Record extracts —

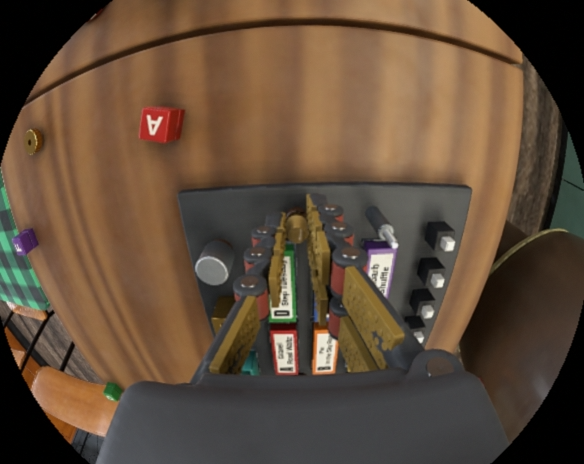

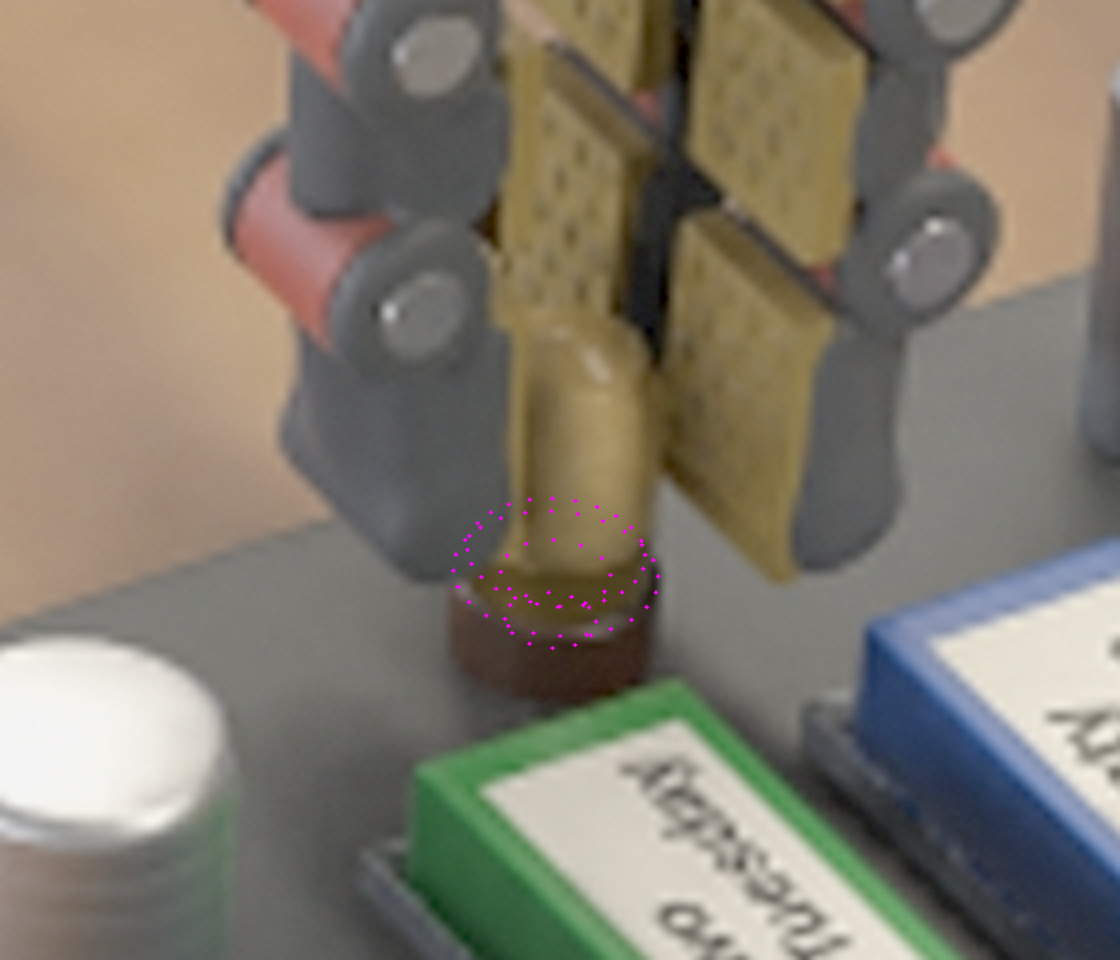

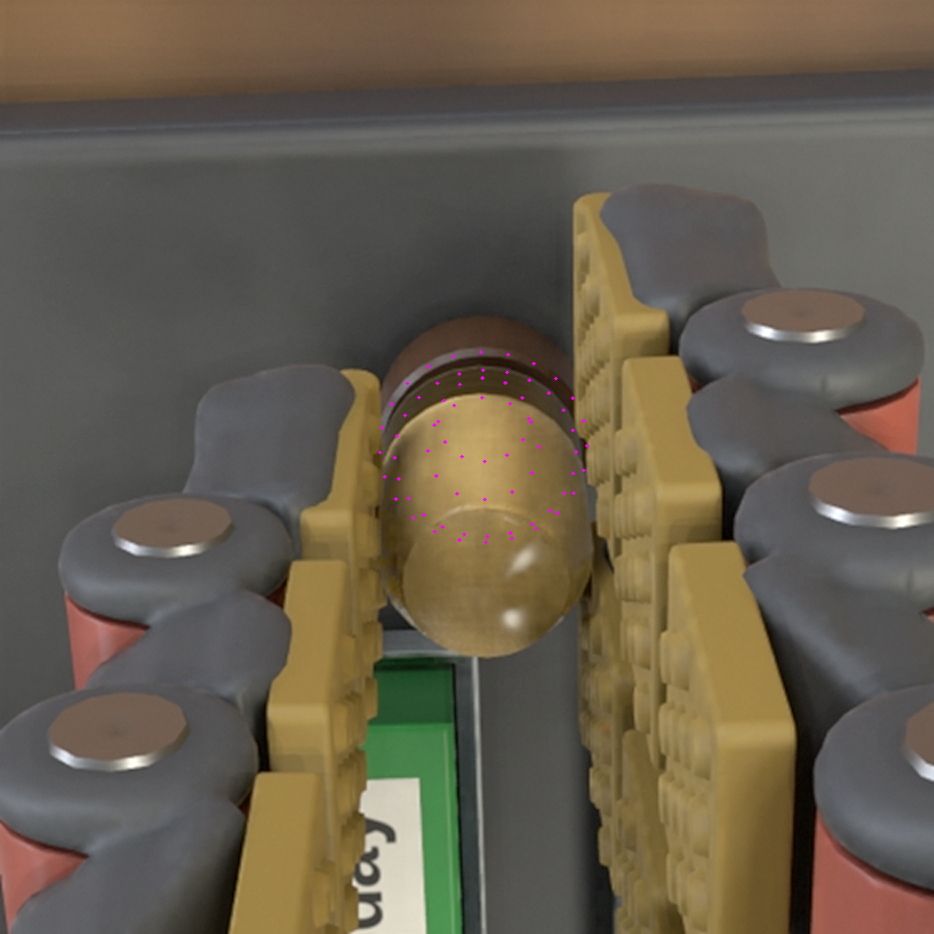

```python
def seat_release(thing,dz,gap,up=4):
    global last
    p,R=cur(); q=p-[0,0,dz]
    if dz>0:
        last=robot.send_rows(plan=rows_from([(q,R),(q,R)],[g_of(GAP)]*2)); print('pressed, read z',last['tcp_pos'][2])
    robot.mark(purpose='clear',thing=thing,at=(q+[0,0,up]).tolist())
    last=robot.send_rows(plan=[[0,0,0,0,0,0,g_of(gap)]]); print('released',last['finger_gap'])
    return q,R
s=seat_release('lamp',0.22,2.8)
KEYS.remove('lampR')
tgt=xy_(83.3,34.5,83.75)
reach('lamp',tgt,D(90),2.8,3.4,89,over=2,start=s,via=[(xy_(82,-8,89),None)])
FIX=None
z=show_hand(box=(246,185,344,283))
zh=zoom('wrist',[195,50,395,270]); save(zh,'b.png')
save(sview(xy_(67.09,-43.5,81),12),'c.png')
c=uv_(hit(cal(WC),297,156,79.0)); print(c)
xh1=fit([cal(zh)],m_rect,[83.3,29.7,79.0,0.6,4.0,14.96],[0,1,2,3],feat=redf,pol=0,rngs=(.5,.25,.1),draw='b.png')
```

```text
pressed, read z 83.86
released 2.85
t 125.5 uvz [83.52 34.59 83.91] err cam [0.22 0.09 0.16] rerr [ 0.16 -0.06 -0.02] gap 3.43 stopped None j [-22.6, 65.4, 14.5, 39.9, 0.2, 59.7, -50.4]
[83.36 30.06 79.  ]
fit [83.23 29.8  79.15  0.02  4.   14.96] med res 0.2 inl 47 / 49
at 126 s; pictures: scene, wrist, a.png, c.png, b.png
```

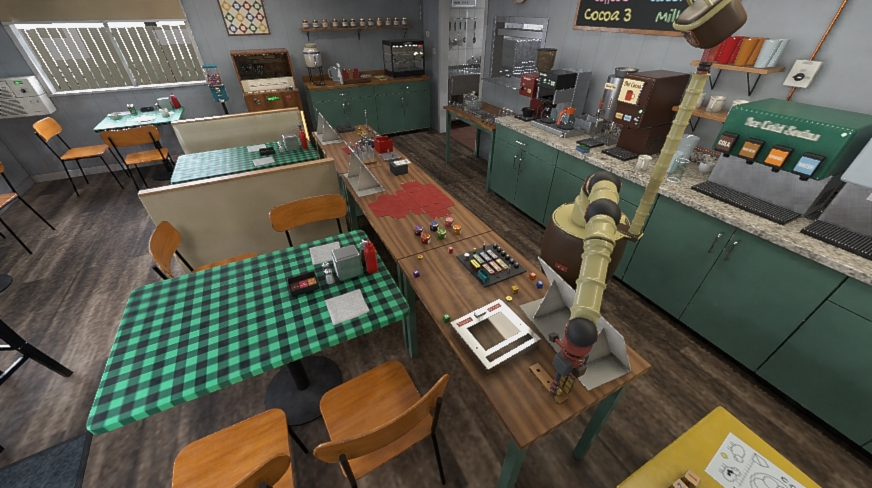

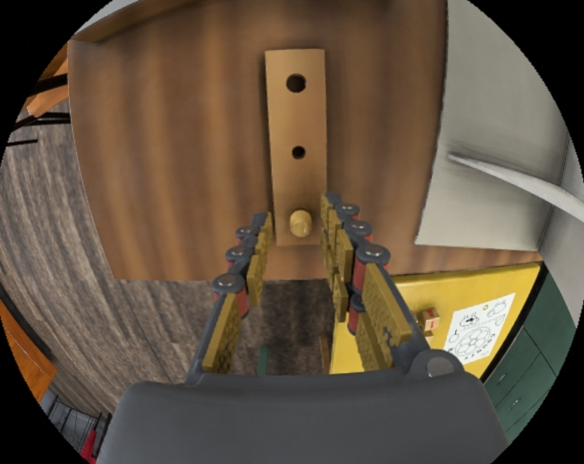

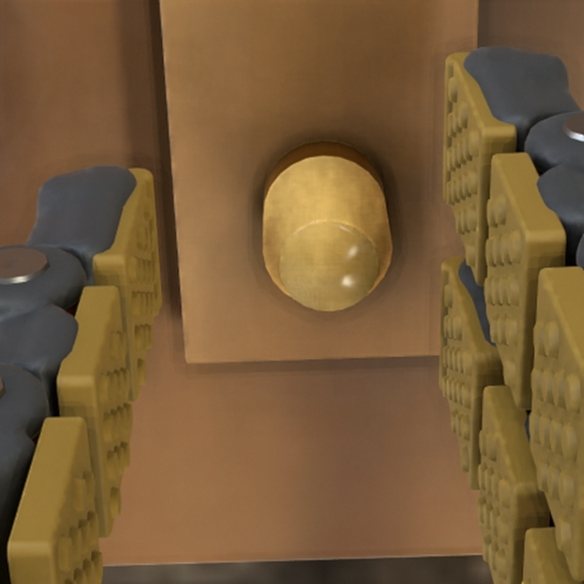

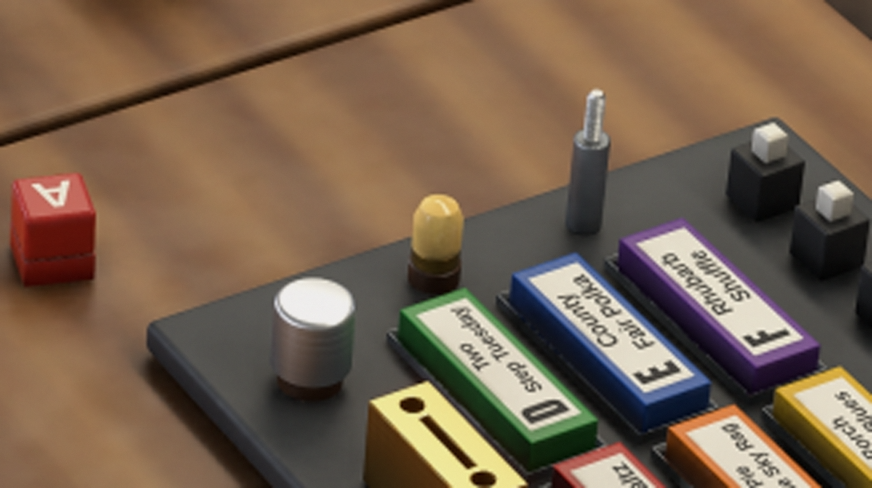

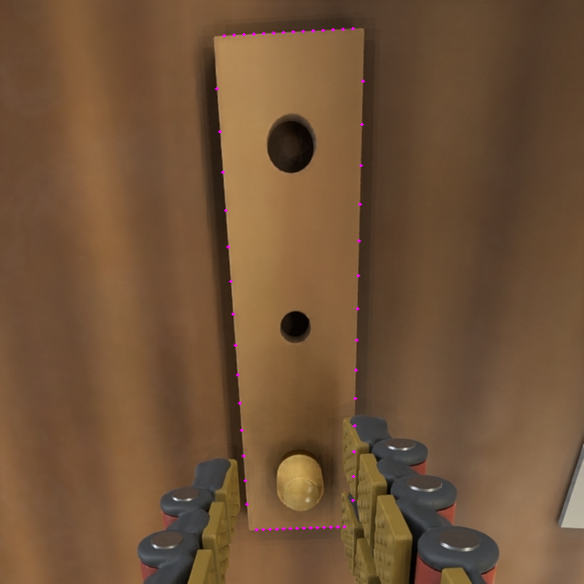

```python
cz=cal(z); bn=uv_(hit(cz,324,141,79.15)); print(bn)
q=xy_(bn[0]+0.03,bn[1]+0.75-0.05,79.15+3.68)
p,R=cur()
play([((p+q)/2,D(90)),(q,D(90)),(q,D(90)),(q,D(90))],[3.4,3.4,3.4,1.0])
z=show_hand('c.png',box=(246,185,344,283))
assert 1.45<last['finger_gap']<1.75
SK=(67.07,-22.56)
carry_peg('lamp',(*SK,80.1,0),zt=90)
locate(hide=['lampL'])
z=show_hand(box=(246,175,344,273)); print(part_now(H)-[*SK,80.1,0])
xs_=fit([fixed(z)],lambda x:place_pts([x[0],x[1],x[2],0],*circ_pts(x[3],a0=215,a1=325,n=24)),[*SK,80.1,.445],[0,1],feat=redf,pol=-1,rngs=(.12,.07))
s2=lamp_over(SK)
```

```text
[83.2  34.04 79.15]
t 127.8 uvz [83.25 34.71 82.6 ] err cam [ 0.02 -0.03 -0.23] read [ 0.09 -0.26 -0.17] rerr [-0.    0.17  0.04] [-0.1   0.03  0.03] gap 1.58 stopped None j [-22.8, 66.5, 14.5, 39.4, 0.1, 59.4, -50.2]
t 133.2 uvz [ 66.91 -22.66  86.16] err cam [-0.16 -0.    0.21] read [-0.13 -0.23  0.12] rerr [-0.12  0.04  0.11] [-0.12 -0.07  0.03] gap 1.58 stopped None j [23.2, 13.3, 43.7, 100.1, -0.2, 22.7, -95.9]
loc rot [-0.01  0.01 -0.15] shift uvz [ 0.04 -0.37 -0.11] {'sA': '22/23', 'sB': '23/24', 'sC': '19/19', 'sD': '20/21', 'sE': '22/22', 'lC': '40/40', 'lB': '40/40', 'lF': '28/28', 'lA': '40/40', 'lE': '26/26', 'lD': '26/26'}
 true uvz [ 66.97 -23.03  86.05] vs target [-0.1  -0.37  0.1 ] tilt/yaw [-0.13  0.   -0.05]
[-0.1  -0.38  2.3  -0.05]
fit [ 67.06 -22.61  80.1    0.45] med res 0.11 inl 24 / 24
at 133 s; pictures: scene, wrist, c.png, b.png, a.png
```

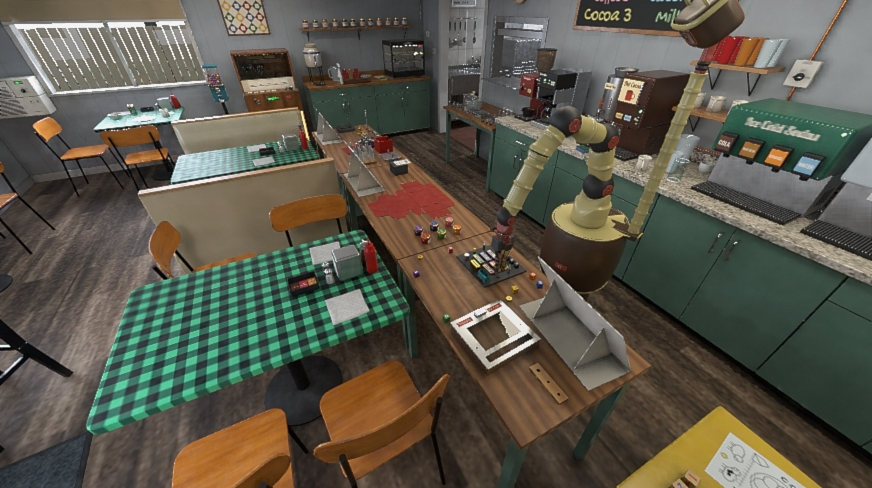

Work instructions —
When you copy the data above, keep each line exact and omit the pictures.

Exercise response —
```python
def seat_release(thing,dz,gap,up=4):
    global last
    p,R=cur(); q=p-[0,0,dz]
    if dz>0:
        last=robot.send_rows(plan=rows_from([(q,R),(q,R)],[g_of(GAP)]*2)); print('pressed, read z',last['tcp_pos'][2])
    robot.mark(purpose='clear',thing=thing,at=(q+[0,0,up]).tolist())
    last=robot.send_rows(plan=[[0,0,0,0,0,0,g_of(gap)]]); print('released',last['finger_gap'])
    return q,R
s=seat_release('lamp',0.22,2.8)
KEYS.remove('lampR')
tgt=xy_(83.3,34.5,83.75)
reach('lamp',tgt,D(90),2.8,3.4,89,over=2,start=s,via=[(xy_(82,-8,89),None)])
FIX=None
z=show_hand(box=(246,185,344,283))
zh=zoom('wrist',[195,50,395,270]); save(zh,'b.png')
save(sview(xy_(67.09,-43.5,81),12),'c.png')
c=uv_(hit(cal(WC),297,156,79.0)); print(c)
xh1=fit([cal(zh)],m_rect,[83.3,29.7,79.0,0.6,4.0,14.96],[0,1,2,3],feat=redf,pol=0,rngs=(.5,.25,.1),draw='b.png')
```

```text
pressed, read z 83.86
released 2.85
t 125.5 uvz [83.52 34.59 83.91] err cam [0.22 0.09 0.16] rerr [ 0.16 -0.06 -0.02] gap 3.43 stopped None j [-22.6, 65.4, 14.5, 39.9, 0.2, 59.7, -50.4]
[83.36 30.06 79.  ]
fit [83.23 29.8  79.15  0.02  4.   14.96] med res 0.2 inl 47 / 49
at 126 s; pictures: scene, wrist, a.png, c.png, b.png
```






```python
cz=cal(z); bn=uv_(hit(cz,324,141,79.15)); print(bn)
q=xy_(bn[0]+0.03,bn[1]+0.75-0.05,79.15+3.68)
p,R=cur()
play([((p+q)/2,D(90)),(q,D(90)),(q,D(90)),(q,D(90))],[3.4,3.4,3.4,1.0])
z=show_hand('c.png',box=(246,185,344,283))
assert 1.45<last['finger_gap']<1.75
SK=(67.07,-22.56)
carry_peg('lamp',(*SK,80.1,0),zt=90)
locate(hide=['lampL'])
z=show_hand(box=(246,175,344,273)); print(part_now(H)-[*SK,80.1,0])
xs_=fit([fixed(z)],lambda x:place_pts([x[0],x[1],x[2],0],*circ_pts(x[3],a0=215,a1=325,n=24)),[*SK,80.1,.445],[0,1],feat=redf,pol=-1,rngs=(.12,.07))
s2=lamp_over(SK)
```

```text
[83.2  34.04 79.15]
t 127.8 uvz [83.25 34.71 82.6 ] err cam [ 0.02 -0.03 -0.23] read [ 0.09 -0.26 -0.17] rerr [-0.    0.17  0.04] [-0.1   0.03  0.03] gap 1.58 stopped None j [-22.8, 66.5, 14.5, 39.4, 0.1, 59.4, -50.2]
t 133.2 uvz [ 66.91 -22.66  86.16] err cam [-0.16 -0.    0.21] read [-0.13 -0.23  0.12] rerr [-0.12  0.04  0.11] [-0.12 -0.07  0.03] gap 1.58 stopped None j [23.2, 13.3, 43.7, 100.1, -0.2, 22.7, -95.9]
loc rot [-0.01  0.01 -0.15] shift uvz [ 0.04 -0.37 -0.11] {'sA': '22/23', 'sB': '23/24', 'sC': '19/19', 'sD': '20/21', 'sE': '22/22', 'lC': '40/40', 'lB': '40/40', 'lF': '28/28', 'lA': '40/40', 'lE': '26/26', 'lD': '26/26'}
 true uvz [ 66.97 -23.03  86.05] vs target [-0.1  -0.37  0.1 ] tilt/yaw [-0.13  0.   -0.05]
[-0.1  -0.38  2.3  -0.05]
fit [ 67.06 -22.61  80.1    0.45] med res 0.11 inl 24 / 24
at 133 s; pictures: scene, wrist, c.png, b.png, a.png
```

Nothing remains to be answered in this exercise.